Mid-winter and everyone is sick of everything. No sunshine, not enough snow — or too much snow, or not the right kind of snow, depending on your perspective.

If your perspective is that of a 13-year-old boy, everything looks glum this time of year, and nothing tastes good, either.

It’s the time of year when we need a major overhaul in the lunchbox, to prevent the sandwich from coming back home uneaten, the OJ coming home undrunk and the apple sauce container unopened.
My boy is a little fussy in the lunchbox department anyway, and I am constantly looking for ways to spruce up his lunch. I’m happy when his insulated lunch bag comes home with just a couple of crusts and an apple core in amongst the empty containers.

I am sad when the sandwich has been rewrapped with what looks like little mouse nibbles taken out of one side, the drink bottle is as full as it was when it left home and the tangerine is unpeeled.
More food for the chickens, but it is the boy I’m trying to nourish.

So mid-winter, we go for variety, for the change of pace.

Sandwich suspension

We’re on a sandwich hiatus. It’s time for pasta salad with cheese and peas in a bowl with a lid.
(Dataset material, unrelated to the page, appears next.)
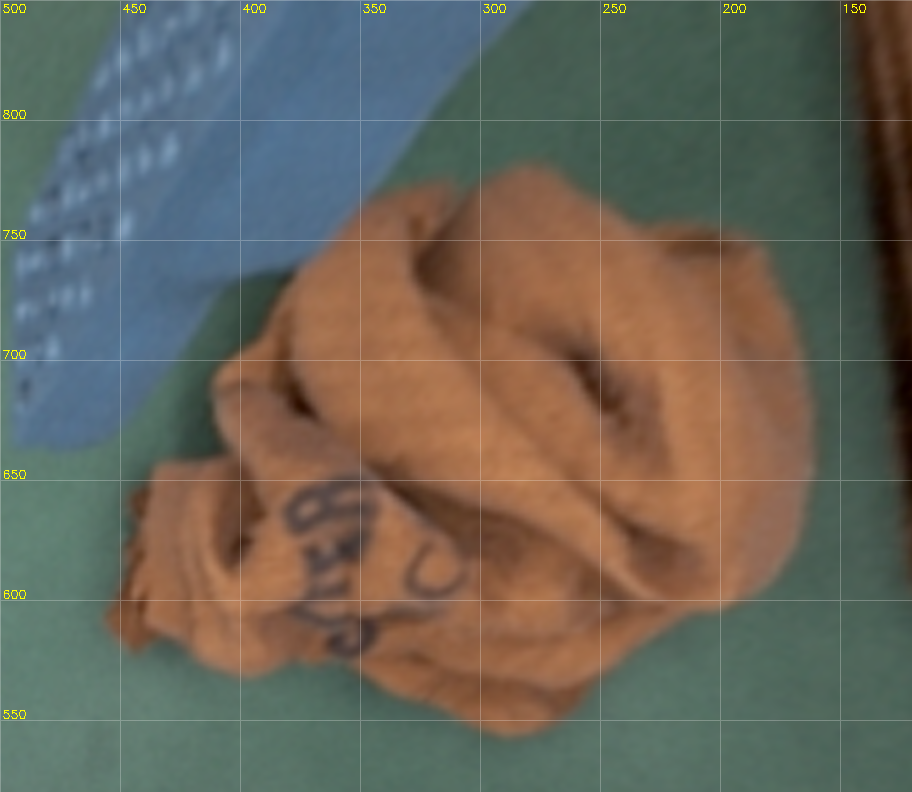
Or a container of sliced celery and carrots, with a tiny tub of hummus as a dip. Maybe sliced pork with a chili sauce for dipping.
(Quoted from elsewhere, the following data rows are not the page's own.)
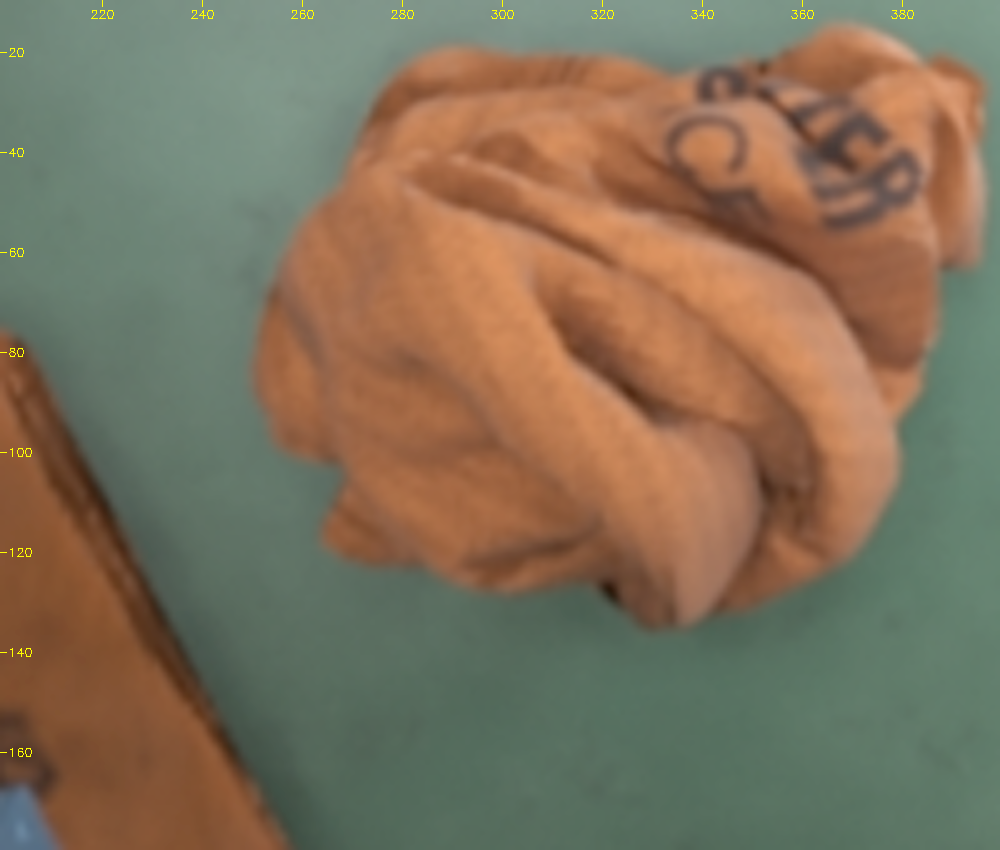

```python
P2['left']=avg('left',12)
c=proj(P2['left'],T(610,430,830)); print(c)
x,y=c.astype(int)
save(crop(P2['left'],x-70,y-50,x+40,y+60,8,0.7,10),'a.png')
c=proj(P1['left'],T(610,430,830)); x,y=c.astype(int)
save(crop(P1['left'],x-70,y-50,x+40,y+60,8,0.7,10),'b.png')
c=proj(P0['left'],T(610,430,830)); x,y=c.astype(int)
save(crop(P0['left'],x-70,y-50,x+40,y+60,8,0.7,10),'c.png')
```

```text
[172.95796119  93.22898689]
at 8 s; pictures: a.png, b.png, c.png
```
Generally speaking, this boy doesn’t like to eat hot foods cold, so he’s not big on burritos or leftover pizza in his lunch box. But he will eat eggrolls cold, so if a colleague is heading out for Chinese food at lunch time, I’ll ask for a couple of takeout shrimp rolls.

My daughter was a lot easier when she was still of lunchbox age. She’d eat a salad, or slices of avocado with salsa, or cold rice and beans, or wraps or sandwiches or just about anything but peanut butter.
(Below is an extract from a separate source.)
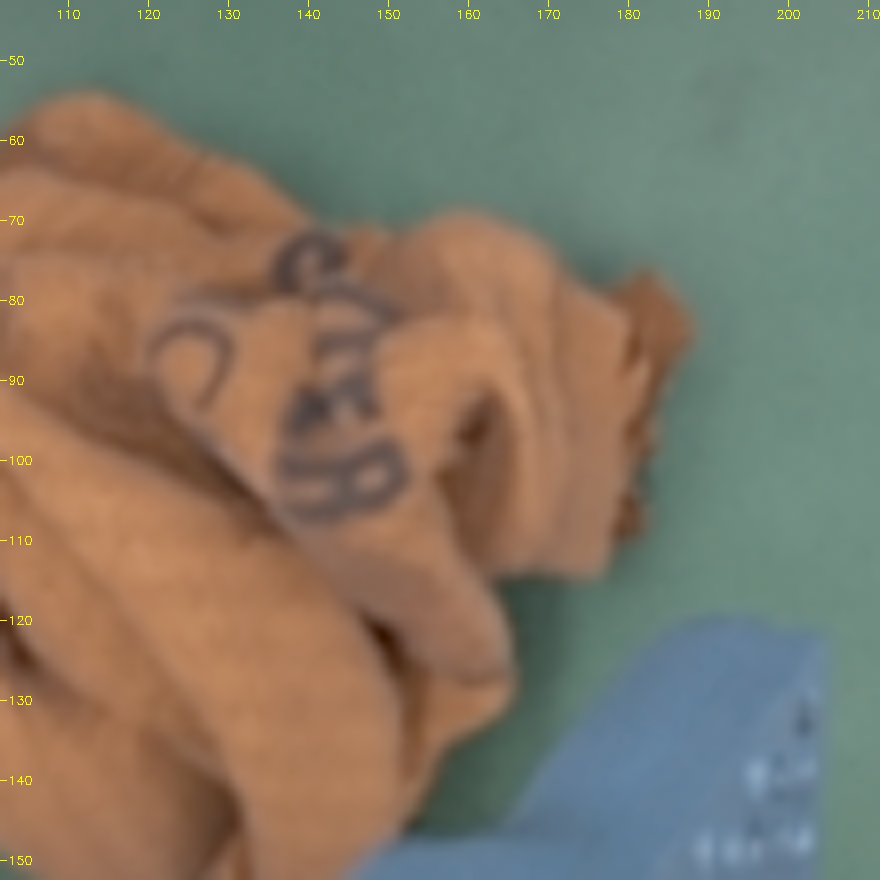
The boy is trickier. He craves meat, and while his dad and I don’t eat much, we figure he’s a growing boy who needs his protein. It does put me in the odd predicament of heading to the Italian deli to buy slices of things I never heard of and won’t eat myself, just to make him a sandwich he’ll relish. I have to trust the deli guy when he says things like “dry-cured sweet pancetta? He’ll love it!”

My son also has a lot of talking to do at lunch time, so he can’t be bothered with too many things that need utensils, and he doesn’t want anything too weird because of that time in first grade when one of his classmates said “Eeeeew” when he pulled out a container of steamed broccoli.

Variety of vittles


Online there’s a lot of advice about dressing up the lunchbox food, but most of it seems to do with cutting the same old stuff into cute shapes. That might work on second grade girls, but it doesn’t on middle-school boys.

I tried rolling up sandwich meats and cheese into a tortilla and slicing it into rounds — he complained it was too soggy. He will go for a plain roll-up — say, turkey and cheese slices, with a dab of mayo or mustard inside — at least occasionally.

In this time of winter doldrums, what he really craves is something that’s different from what he had the day before.

So we’re pulling out all the stops. Ants on a log one day (that’s celery slices with peanut butter and a few raisins, in case your were wondering). Thinly sliced cheese — he’s suddenly into Swiss — with rice crackers another. Grilled sandwiches (if I call it a panini instead of grilled ham and cheese, he goes for it!) or cheese and salsa melted into a toasted tortilla, folded over. But it’s got to be toasted enough so it doesn’t get soggy because, you know, “eeeeew.”

For the record, despite the first-grade trauma, he will eat steamed broccoli in his winter lunch. Just not every day.

Hopefully he’s home today, enjoying a snow day and the adventure of scrounging for leftovers he can heat up. But it will be back to the lunchbox tomorrow, and the next day, and the next.